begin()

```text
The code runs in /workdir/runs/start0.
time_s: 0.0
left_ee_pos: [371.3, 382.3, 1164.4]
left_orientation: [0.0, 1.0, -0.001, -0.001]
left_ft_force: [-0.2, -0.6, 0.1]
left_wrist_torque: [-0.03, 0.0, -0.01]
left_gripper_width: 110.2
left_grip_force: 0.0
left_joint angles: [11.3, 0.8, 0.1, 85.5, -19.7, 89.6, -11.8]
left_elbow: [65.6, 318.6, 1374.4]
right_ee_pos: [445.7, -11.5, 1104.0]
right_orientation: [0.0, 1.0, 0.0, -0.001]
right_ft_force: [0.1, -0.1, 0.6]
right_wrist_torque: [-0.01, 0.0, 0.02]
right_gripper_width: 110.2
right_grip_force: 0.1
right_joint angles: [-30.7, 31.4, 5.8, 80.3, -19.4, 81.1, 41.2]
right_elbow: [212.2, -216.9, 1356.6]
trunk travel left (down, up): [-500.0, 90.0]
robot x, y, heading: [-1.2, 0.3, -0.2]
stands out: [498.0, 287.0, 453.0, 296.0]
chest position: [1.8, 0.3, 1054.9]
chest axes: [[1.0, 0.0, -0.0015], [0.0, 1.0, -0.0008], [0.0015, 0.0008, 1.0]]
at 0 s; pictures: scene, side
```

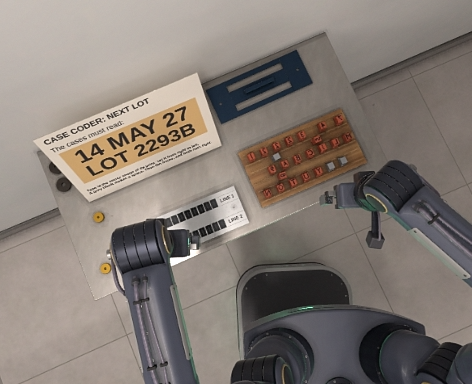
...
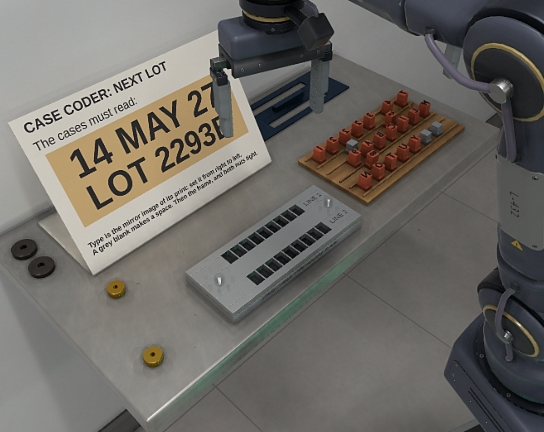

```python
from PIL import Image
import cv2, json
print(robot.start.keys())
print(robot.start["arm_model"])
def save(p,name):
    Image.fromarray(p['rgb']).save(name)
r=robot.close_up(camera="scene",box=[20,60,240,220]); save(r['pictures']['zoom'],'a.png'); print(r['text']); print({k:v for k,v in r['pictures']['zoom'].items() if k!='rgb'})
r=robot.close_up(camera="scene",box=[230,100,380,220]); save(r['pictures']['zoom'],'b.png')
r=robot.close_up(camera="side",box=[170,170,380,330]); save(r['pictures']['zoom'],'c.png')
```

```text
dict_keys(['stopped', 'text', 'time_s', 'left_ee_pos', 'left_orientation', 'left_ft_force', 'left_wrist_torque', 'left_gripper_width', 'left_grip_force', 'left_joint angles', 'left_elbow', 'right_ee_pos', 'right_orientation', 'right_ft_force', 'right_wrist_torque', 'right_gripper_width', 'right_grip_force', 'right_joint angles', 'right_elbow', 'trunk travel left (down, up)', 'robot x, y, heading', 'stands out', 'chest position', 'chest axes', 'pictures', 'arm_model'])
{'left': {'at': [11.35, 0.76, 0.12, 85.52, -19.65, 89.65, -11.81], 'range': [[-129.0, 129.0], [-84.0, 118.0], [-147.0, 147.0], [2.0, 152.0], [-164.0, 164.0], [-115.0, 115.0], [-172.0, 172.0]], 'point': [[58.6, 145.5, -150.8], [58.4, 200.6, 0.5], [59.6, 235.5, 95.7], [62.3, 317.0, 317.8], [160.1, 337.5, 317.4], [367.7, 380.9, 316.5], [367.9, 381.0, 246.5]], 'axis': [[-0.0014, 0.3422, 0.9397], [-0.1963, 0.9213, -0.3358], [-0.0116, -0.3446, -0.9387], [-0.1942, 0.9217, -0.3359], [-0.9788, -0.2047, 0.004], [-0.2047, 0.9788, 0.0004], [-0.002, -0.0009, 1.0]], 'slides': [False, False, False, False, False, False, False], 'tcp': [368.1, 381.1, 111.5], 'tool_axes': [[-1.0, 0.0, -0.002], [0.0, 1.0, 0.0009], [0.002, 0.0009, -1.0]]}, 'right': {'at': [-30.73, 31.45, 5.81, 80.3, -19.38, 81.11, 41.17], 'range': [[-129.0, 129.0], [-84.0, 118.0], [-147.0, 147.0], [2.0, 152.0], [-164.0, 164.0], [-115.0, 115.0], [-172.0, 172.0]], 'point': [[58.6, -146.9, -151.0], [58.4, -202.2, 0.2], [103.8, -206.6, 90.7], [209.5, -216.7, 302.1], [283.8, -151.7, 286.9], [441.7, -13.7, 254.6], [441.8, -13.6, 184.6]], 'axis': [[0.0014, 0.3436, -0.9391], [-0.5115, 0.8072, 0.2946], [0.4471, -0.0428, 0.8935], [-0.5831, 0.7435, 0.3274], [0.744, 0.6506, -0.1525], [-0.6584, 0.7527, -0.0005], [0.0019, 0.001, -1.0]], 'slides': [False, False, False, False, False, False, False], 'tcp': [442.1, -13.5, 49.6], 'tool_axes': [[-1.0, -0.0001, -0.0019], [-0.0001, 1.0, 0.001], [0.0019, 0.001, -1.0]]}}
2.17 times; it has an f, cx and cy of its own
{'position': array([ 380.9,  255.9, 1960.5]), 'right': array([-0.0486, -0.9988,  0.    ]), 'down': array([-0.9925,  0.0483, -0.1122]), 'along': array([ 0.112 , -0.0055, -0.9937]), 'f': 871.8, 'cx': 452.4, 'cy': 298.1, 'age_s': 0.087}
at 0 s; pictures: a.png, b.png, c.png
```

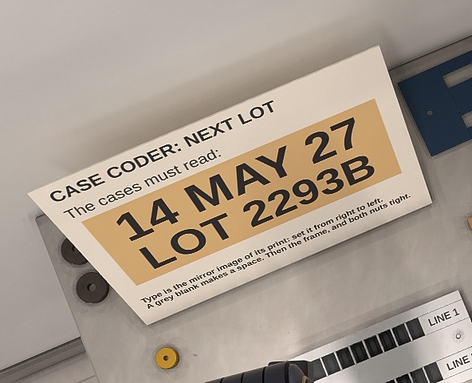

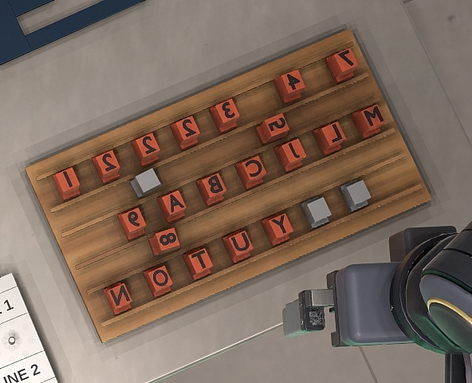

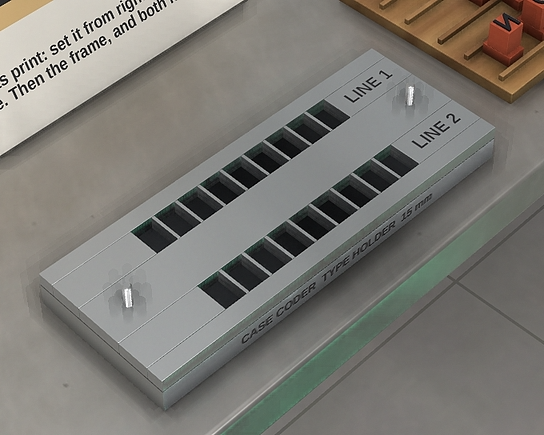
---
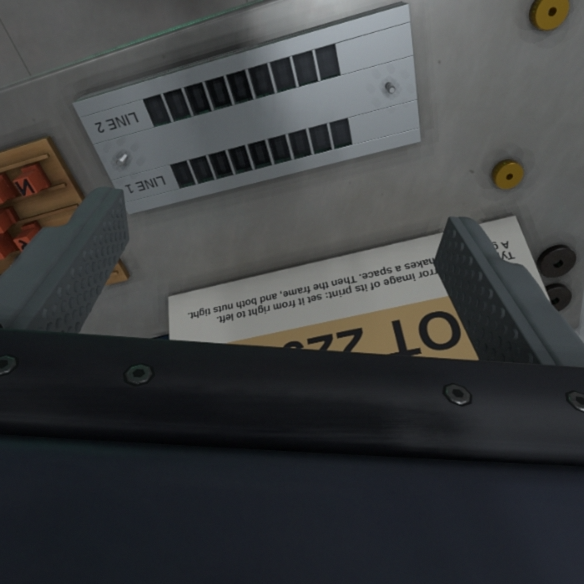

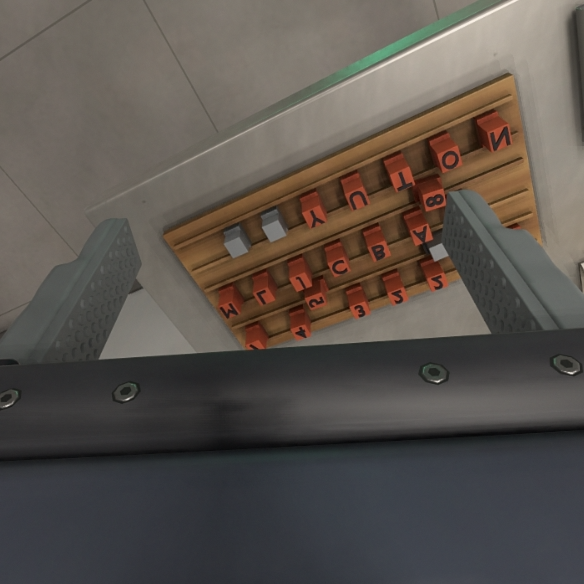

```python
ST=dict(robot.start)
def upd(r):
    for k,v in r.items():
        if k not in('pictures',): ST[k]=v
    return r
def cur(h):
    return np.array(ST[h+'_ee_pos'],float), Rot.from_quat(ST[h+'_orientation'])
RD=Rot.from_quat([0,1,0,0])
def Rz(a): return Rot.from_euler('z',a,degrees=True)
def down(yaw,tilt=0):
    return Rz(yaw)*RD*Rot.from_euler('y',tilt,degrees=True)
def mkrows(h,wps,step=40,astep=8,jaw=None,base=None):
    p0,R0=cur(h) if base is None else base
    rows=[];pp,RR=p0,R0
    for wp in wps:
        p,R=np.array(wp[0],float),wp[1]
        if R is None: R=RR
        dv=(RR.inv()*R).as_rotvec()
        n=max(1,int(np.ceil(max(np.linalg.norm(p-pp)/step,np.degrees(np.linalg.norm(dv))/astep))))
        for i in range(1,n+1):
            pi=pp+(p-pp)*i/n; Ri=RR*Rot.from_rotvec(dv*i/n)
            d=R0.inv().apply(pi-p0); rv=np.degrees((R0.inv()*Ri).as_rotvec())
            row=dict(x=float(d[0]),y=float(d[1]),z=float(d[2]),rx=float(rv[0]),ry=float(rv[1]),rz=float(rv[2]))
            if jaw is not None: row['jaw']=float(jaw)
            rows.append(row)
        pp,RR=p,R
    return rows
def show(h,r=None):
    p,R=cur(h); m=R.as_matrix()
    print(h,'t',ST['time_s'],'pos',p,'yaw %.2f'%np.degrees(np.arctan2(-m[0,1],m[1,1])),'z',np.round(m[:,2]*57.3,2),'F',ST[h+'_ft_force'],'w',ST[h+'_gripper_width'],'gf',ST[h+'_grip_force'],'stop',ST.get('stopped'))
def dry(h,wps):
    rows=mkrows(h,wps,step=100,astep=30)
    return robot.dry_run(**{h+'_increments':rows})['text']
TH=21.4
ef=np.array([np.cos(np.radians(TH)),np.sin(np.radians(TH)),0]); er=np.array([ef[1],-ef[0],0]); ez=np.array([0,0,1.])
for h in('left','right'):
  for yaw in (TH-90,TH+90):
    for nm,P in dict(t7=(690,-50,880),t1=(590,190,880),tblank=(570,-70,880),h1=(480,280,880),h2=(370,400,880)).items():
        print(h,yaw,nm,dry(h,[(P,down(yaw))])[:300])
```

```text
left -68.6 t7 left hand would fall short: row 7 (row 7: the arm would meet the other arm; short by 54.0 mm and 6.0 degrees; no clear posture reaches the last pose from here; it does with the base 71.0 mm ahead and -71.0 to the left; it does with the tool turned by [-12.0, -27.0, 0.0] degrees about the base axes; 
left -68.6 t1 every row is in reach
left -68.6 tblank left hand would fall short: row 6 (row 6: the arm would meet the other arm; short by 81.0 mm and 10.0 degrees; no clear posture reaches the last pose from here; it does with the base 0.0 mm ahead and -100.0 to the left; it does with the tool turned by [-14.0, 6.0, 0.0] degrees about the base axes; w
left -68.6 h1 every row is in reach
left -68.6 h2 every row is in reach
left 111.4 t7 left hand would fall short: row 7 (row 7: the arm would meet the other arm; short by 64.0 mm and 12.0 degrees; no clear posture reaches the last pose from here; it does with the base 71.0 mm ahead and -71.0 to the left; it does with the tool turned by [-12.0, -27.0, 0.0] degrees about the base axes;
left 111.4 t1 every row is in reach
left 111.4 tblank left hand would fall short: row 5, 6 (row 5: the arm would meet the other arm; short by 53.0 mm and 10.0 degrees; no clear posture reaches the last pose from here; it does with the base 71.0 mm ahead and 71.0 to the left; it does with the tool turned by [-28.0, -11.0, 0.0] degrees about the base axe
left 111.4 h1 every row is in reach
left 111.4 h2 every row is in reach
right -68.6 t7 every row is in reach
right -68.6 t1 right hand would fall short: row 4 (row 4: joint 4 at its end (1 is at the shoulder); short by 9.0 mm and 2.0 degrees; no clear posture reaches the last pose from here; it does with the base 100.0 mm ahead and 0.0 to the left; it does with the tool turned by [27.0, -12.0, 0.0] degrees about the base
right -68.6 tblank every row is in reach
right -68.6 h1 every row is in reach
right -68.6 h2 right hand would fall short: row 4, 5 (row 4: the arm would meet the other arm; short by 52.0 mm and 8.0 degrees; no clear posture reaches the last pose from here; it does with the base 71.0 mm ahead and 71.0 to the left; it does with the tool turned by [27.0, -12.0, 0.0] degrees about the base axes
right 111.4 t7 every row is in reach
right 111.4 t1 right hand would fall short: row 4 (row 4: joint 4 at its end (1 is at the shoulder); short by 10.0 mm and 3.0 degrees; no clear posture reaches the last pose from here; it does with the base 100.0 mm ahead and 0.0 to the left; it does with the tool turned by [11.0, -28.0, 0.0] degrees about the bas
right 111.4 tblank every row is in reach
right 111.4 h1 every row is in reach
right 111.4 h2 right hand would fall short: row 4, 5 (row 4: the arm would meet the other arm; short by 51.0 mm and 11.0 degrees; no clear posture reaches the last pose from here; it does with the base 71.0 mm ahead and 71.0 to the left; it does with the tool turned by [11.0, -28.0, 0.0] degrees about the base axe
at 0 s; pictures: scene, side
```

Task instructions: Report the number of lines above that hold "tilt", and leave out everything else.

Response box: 2